Non-CAS Event
Friday, February 24, 2017, 4:00 p.m.
Hale Science, Room 230 

Plantations are back. Colonial-style large scale corporate monoculture of industrial crops on concession land is again expanding in the global south. The biggest expansion is in Indonesia, where oil palm plantations already cover ten million hectares, and more are planned. The polemical term 'land grab' usefully draws attention to what is being taken away: customary land rights, diverse farming systems, and ecological balance. Drawing on ethnographic research  in the oil palm zone of West Kalimantan, Indonesia, this talk draws attention to what happens after the grab; to the social and political system that is put in place, together with the palms. 

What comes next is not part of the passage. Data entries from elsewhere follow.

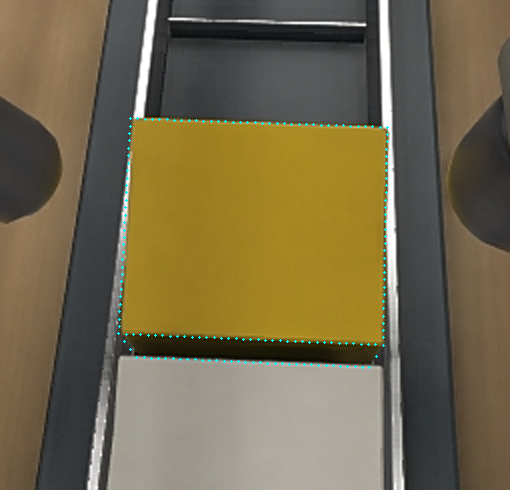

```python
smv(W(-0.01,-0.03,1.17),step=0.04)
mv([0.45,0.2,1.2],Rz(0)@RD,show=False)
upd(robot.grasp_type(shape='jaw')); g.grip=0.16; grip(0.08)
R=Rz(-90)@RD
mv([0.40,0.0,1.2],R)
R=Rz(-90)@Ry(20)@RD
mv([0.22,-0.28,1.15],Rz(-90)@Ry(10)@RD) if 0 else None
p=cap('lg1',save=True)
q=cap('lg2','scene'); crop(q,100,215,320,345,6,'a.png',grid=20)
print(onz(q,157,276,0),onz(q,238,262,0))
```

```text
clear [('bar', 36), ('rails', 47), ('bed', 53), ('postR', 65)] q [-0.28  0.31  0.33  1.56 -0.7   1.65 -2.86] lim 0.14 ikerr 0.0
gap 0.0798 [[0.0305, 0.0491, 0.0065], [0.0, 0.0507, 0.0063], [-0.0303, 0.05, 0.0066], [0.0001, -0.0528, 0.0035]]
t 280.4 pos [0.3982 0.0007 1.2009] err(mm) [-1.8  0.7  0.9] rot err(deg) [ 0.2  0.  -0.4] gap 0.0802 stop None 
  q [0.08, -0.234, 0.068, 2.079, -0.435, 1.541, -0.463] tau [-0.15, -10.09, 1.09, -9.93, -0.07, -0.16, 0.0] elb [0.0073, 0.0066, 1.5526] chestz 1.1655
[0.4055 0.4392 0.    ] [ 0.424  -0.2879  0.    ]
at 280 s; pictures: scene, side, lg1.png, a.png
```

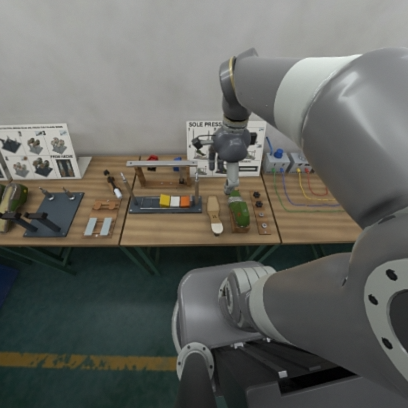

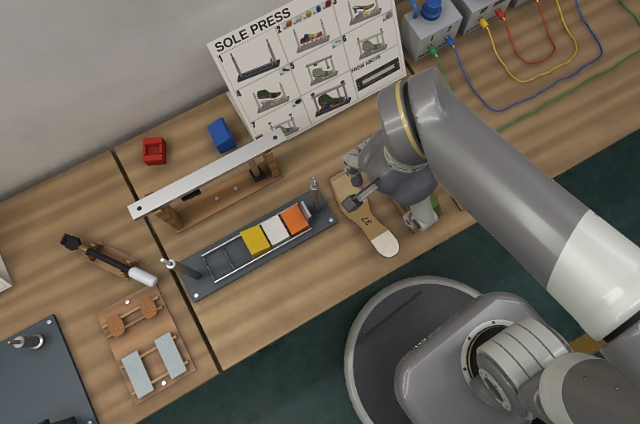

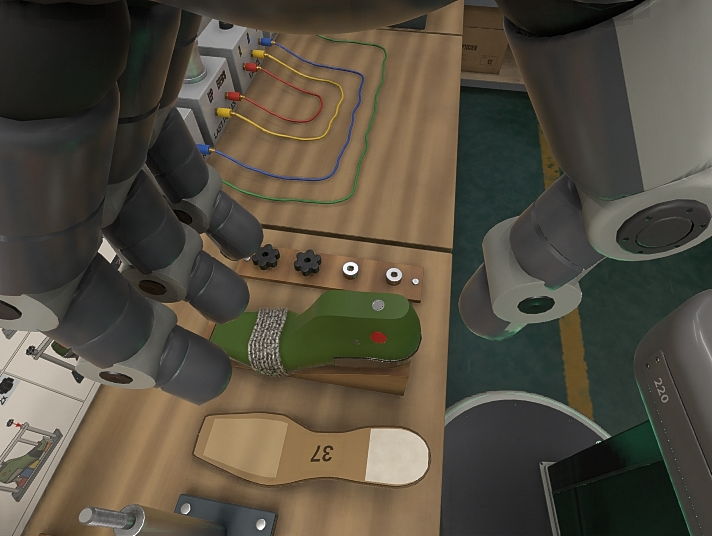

Tania Murray Li teaches in the Department of Anthropology at the University of Toronto, where she holds the Canada Research Chair in the Political Economy and Culture of Asia. Her publications include Land's End: Capitalist Relations on an Indigenous Frontier, (Duke University Press, 2014), Powers of Exclusion: Land Dilemmas in Southeast Asia (with Derek Hall and Philip Hirsch, NUS Press, 2011), The Will to Improve: Governmentality, Development and the Practice of Politics (Duke University Press, 2007) and many articles on land, development, resource struggles, community, class and indigeneity with a particular focus on Indonesia.